Let the amount invested at 12% S.I. be ₹x and at 10% S.I. be ₹y.

According to first condition,

$\Rightarrow \dfrac{12}{100} \times x + \dfrac{10}{100} \times y = 1300 \\[1em] \Rightarrow \dfrac{12x + 10y}{100} = 1300 \\[1em] \Rightarrow 12x + 10y = 130000 \\[1em] \Rightarrow 6x + 5y = 65000 …..(i)$

Now, let the amount invested at 12% S.I. be ₹y and at 10% S.I. be ₹x.
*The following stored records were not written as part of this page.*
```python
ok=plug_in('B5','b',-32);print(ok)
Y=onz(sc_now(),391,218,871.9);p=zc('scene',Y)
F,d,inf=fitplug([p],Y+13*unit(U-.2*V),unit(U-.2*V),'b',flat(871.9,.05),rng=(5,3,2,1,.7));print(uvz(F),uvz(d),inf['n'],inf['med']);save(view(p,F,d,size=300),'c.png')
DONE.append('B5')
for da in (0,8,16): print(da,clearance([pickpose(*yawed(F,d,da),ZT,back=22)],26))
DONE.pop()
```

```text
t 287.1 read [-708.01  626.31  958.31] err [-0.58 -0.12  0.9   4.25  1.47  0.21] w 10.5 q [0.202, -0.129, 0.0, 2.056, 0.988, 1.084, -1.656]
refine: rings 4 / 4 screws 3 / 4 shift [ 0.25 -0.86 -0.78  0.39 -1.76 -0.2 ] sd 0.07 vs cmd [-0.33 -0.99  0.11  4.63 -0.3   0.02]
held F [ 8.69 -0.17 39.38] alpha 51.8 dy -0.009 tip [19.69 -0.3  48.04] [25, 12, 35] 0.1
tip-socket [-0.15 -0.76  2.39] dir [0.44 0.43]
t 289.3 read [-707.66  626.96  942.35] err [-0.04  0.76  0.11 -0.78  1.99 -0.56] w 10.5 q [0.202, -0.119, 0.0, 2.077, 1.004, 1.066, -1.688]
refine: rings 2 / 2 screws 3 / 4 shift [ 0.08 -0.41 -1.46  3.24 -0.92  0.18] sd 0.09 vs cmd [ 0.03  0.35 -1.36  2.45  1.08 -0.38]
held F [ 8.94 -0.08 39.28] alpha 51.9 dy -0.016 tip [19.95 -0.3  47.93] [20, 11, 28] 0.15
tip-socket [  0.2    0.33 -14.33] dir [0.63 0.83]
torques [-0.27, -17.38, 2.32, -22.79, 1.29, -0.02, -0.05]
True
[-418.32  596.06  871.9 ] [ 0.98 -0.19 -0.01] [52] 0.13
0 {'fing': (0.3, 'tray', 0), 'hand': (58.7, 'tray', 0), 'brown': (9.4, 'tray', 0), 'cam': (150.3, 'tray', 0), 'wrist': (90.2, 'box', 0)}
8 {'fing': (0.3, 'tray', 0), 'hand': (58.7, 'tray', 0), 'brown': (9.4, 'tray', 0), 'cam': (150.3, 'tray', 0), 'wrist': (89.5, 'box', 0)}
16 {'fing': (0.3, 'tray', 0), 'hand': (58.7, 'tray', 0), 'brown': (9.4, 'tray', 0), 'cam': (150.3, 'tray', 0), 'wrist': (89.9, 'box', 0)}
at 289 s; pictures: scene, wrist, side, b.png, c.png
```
According to second condition,

$\Rightarrow \dfrac{12}{100}y + \dfrac{10}{100}x = 1340 \\[1em] \Rightarrow \dfrac{12y + 10x}{100} = 1340 \\[1em] \Rightarrow 12y + 10x = 134000 \\[1em] \Rightarrow 6y + 5x = 67000 ……(ii)$

Multiplying (i) by 6 and (ii) by 5, we have

⇒ 36x + 30y = 390000 …….(iii)

⇒ 30y + 25x = 335000 …….(iv)

Subtracting eq. (iv) from (iii) we get,

⇒ (36x + 30y) - (30y + 25x) = 390000 - 335000

⇒ 36x - 25x + 30y - 30y = 55000

⇒ 11x = 55000

⇒ x = 5000.

On substituting the value of x in (i) we get,

⇒ 6(5000) + 5y = 65000

⇒ 30000 + 5y = 65000

⇒ 5y = 65000 - 30000

⇒ 5y = 35000

⇒ y = 7000.

Hence, the investment at 12% is ₹5000 and the investment at 10% is ₹7000.